8.16.2. sklearn.manifold.Isomap¶
- class sklearn.manifold.Isomap(n_neighbors=5, out_dim=2, eigen_solver='auto', tol=0, max_iter=None, path_method='auto', neighbors_algorithm='auto')¶
Isomap Embedding
Non-linear dimensionality reduction through Isometric Mapping
Parameters : n_neighbors : integer
number of neighbors to consider for each point.
out_dim : integer
number of coordinates for the manifold
eigen_solver : [‘auto’|’arpack’|’dense’]
- ‘auto’ : attempt to choose the most efficient solver
for the given problem.
- ‘arpack’ : use Arnoldi decomposition to find the eigenvalues
and eigenvectors. Note that arpack can handle both dense and sparse data efficiently
- ‘dense’ : use a direct solver (i.e. LAPACK)

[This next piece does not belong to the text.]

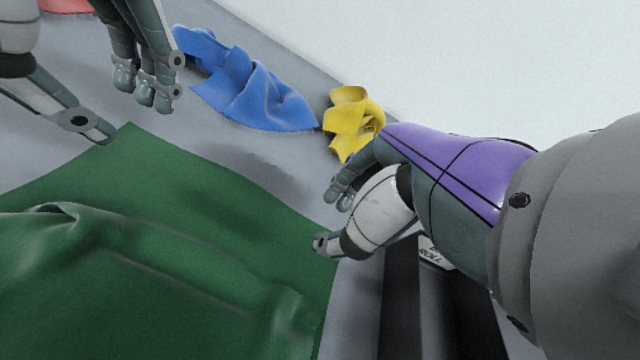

for the eigenvalue decomposition.
tol : float
convergence tolerance passed to arpack or lobpcg. not used if eigen_solver == ‘dense’
max_iter : integer
maximum number of iterations for the arpack solver. not used if eigen_solver == ‘dense’
path_method : string [‘auto’|’FW’|’D’]
method to use in finding shortest path. ‘auto’ : attempt to choose the best algorithm automatically ‘FW’ : Floyd-Warshall algorithm ‘D’ : Dijkstra algorithm with Fibonacci Heaps
neighbors_algorithm : string [‘auto’|’brute’|’kd_tree’|’ball_tree’]
algorithm to use for nearest neighbors search, passed to neighbors.NearestNeighbors instance
References
- [1] Tenenbaum, J.B.; De Silva, V.; & Langford, J.C. A global geometric
- framework for nonlinear dimensionality reduction. Science 290 (5500)
Attributes
embedding_ array-like, shape (n_samples, out_dim) Stores the embedding vectors kernel_pca_ KernelPCA object used to implement the embedding training_data_ array-like, shape (n_samples, n_features) Stores the training data nbrs_ sklearn.neighbors.NearestNeighbors instance Stores nearest neighbors instance, including BallTree or KDtree if applicable. dist_matrix_ array-like, shape (n_samples, n_samples) Stores the geodesic distance matrix of training data Methods
fit(X[, y]) Compute the embedding vectors for data X fit_transform(X[, y]) Fit the model from data in X and transform X. get_params([deep]) Get parameters for the estimator reconstruction_error() Compute the reconstruction error for the embedding. set_params(**params) Set the parameters of the estimator. transform(X) Transform X. - __init__(n_neighbors=5, out_dim=2, eigen_solver='auto', tol=0, max_iter=None, path_method='auto', neighbors_algorithm='auto')¶
- fit(X, y=None)¶
Compute the embedding vectors for data X
Parameters : X : {array-like, sparse matrix, BallTree, cKDTree, NearestNeighbors}
Sample data, shape = (n_samples, n_features), in the form of a numpy array, sparse array, precomputed tree, or NearestNeighbors object.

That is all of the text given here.